By Thomas Sowell
Tuesday, August 05, 2014
Some have said that we are living in a post-industrial
era, while others have said that we are living in a post-racial era. But
growing evidence suggests that we are living in a post-thinking era.
Many people in Europe and the Western Hemisphere are
staging angry protests against Israel's military action in Gaza. One of the
talking points against Israel is that far more Palestinian civilians have been
killed by Israeli military attacks than the number of Israeli civilians killed
by the Hamas rocket attacks on Israel that started this latest military
conflict.
Are these protesters aware that vastly more German
civilians were killed by American bombers attacking Nazi Germany during World
War II than American civilians killed in the United States by Hitler's forces?
Talk show host Geraldo Rivera says that there is no way
Israel is winning the battle for world opinion. But Israel is trying to win the
battle for survival, while surrounded by enemies. Might that not be more
important?
Has any other country, in any other war, been expected to
keep the enemy's civilian casualties no higher than its own civilian
casualties? The idea that Israel should do so did not originate among the
masses but among the educated intelligentsia.
In an age when scientists are creating artificial
intelligence, too many of our educational institutions seem to be creating
artificial stupidity.
It is much the same story in our domestic controversies.
We have gotten so intimidated by political correctness that our major media
outlets dare not call people who immigrate to this country illegally
"illegal immigrants."
Geraldo Rivera has denounced the Drudge Report for
carrying news stories that show some of the negative consequences and dangers
from allowing vast numbers of youngsters to enter the country illegally and be
spread across the country by the Obama administration.
Some of these youngsters are already known to be carrying
lice and suffering from disease. Since there have been no thorough medical
examinations of most of them, we have no way of knowing whether, or how many,
are carrying deadly diseases that will spread to American children when these
unexamined young immigrants enter schools across the country.
The attack against Matt Drudge has been in the classic
tradition of demagogues. It turns questions of fact into questions of motive.
Geraldo accuses Drudge of trying to start a "civil war."
Back when masses of immigrants from Europe were entering
this country, those with dangerous diseases were turned back from Ellis Island.
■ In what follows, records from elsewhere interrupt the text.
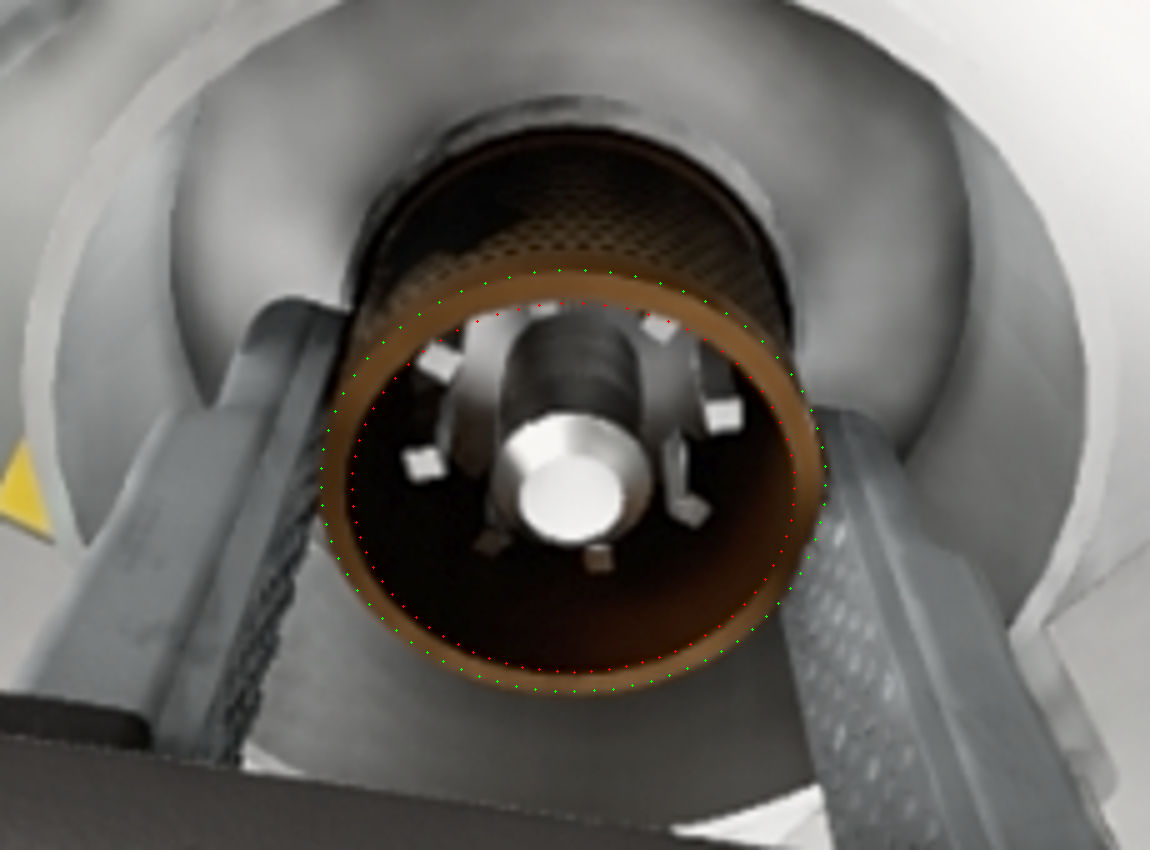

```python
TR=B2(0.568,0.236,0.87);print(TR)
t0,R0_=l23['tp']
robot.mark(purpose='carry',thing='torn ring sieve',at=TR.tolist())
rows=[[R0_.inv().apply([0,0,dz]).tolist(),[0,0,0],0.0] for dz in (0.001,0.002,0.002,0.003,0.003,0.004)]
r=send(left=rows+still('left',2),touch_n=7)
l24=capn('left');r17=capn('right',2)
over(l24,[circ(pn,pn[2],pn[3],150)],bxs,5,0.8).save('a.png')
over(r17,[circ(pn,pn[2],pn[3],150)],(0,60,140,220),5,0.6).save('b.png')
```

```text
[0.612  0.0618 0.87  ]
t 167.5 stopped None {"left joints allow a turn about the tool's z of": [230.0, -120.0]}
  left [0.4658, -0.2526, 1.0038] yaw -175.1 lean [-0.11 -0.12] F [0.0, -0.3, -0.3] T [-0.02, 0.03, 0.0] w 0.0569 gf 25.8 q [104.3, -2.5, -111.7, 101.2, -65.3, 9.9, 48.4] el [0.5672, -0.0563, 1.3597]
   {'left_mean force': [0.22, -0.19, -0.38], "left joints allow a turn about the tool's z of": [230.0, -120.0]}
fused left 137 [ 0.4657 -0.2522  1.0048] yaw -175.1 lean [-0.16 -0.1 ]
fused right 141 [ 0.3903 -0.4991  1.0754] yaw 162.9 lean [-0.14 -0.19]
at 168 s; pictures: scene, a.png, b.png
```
Nobody thought they had a legal or a moral "right" to be in America
or that it was mean or racist not to want our children to catch their diseases.
Even on the less contentious issue of minimum wage laws,
there are the same unthinking reactions.
Although liberals are usually gung ho for increasing the
minimum wage, there was a sympathetic front page story in the July 29th San
Francisco Chronicle about the plight of a local non-profit organization that
will not be able to serve as many low-income minority youths if it has to pay a
higher minimum wage. They are seeking some kind of exemption.
Does it not occur to these people that the very same
thing happens when a minimum wage increase applies to profit-based employers?
They too tend to hire fewer inexperienced young people when there is a minimum
wage law.
This is not breaking news. This is what has been
happening for generations in the United States and in other countries around
the world.
One of the few countries without a minimum wage law is
Switzerland, where the unemployment rate has been consistently less than 4
percent for years. Back in 2003, The Economist magazine reported that
"Switzerland's unemployment neared a five-year high of 3.9% in February."
The most recent issue shows the Swiss unemployment rate back to a more normal
3.2 percent.
Does anyone think that having minimum wage laws and high
youth unemployment is better? In fact, does anyone think at all these days?